A total of 33 and 107 viral populations (length ≥10 kb) were obtained for two glacier ice samples (S3.D25 and S3.D49) and the river water control (RiverV) viromes, respectively. Mapping the quality-controlled reads of 3 viromes to 140 viral populations (33+107) found that the viral communities in the glacier ice samples were completely different from those in the river water control (Fig. S4), suggesting that the procedures for handling glacier ice samples were “clean” and no cross contamination was detected among these samples. Only the two glacier ice viromes were used for additional analyses.
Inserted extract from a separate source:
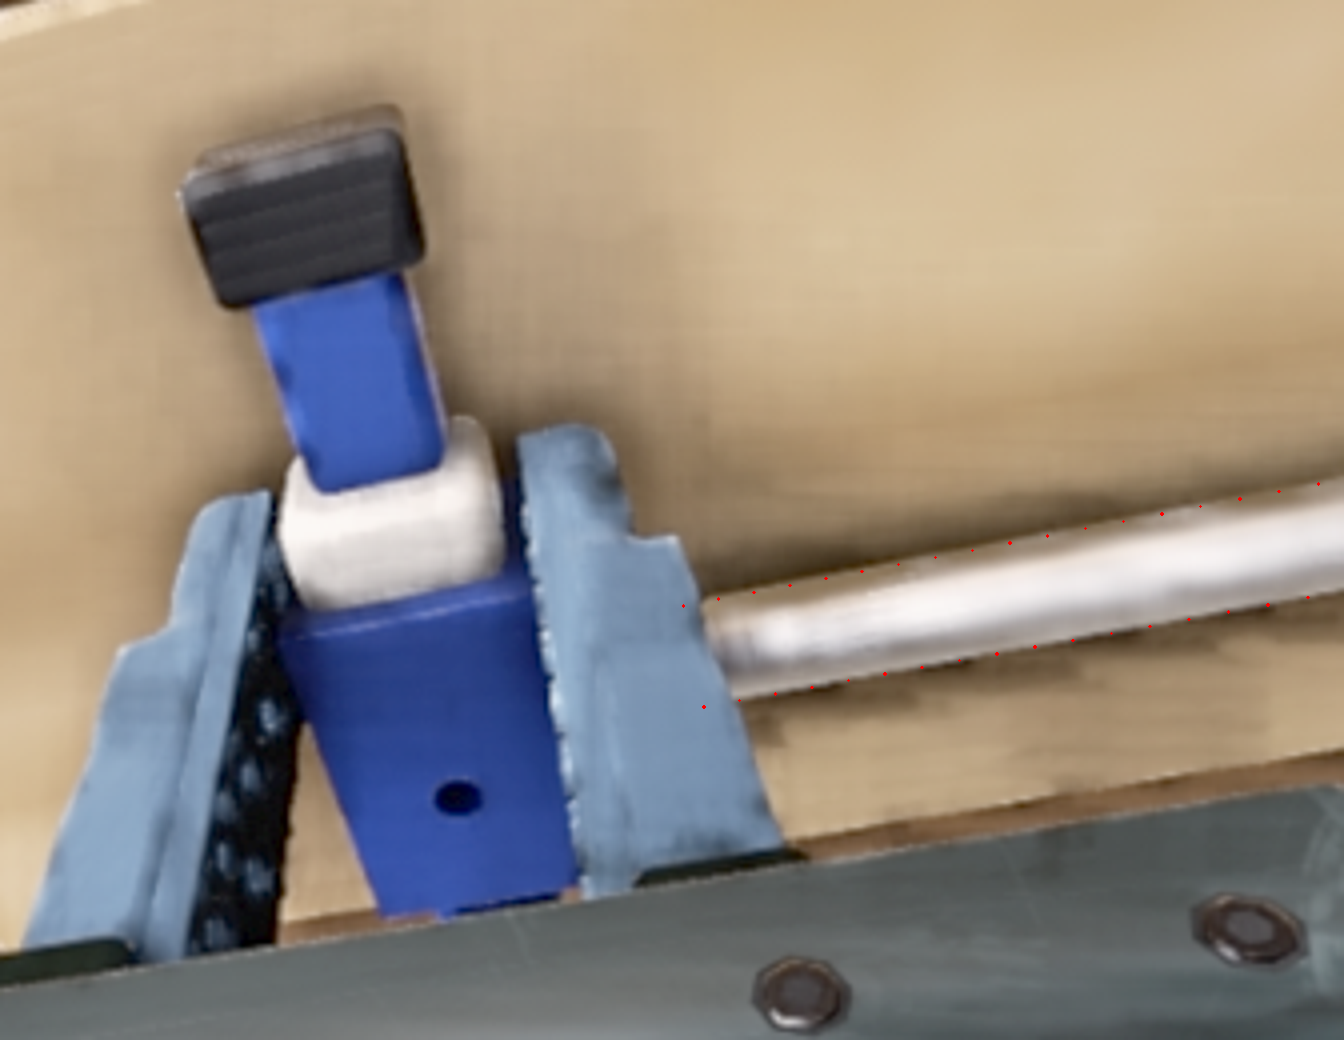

Taxonomy assignments were performed using vConTACT v2.0 (60, 61). Briefly, this analysis compared the viral populations in this study to 2,304 viral genomes in the National Center for Biotechnology Information (NCBI) RefSeq database (release v85), and generated viral clusters (VCs) approximately equivalent to known viral genera (31, 60, 61, 63). The putative virus–host linkages were predicted in silico using three methods based on: i) nucleotide sequence composition, ii) nucleotide sequence similarity, and iii) CRISPR spacer matches, as described previously (31, 64). Thirty-three viral populations from glacier ice samples were linked to their microbial hosts using the oligonucleotide frequency dissimilarity (VirHostMatcher) measure, with ∼32,000 bacterial and archaeal genomes as the host database and a dissimilarity score ≤0.1 and possibility ≥80% as the threshold to pick the host (70). In addition to sequence composition analysis using VirHostMatcher, the nucleotide sequence of each viral population was compared (Blastn) to bacterial and archaeal genomes from the NCBI RefSeq database (release v81) and the database (∼32,000 genomes) used above. The viral sequences were considered for successful host predictions if they had a bit score of ≥50, E-value of ≤10−3, and average nucleotide identity of ≥70% across ≥2,000 bp with the host genomes (31). Finally, nucleotide sequences of 33 populations were compared to CRISPR spacers of bacterial and archaeal genomes in both databases using the sequence similarity method. The CRISPR spacers were identified using MinCED (mining CRISPRs in environmental data sets; http://github.com/ctSkennerton/minced), which is a derivative of CRT (CRISPR Recognition Tool) (98), and compared to nucleotide sequences of 33 viral populations. Hosts were selected if the spacers had zero mismatches to viral populations.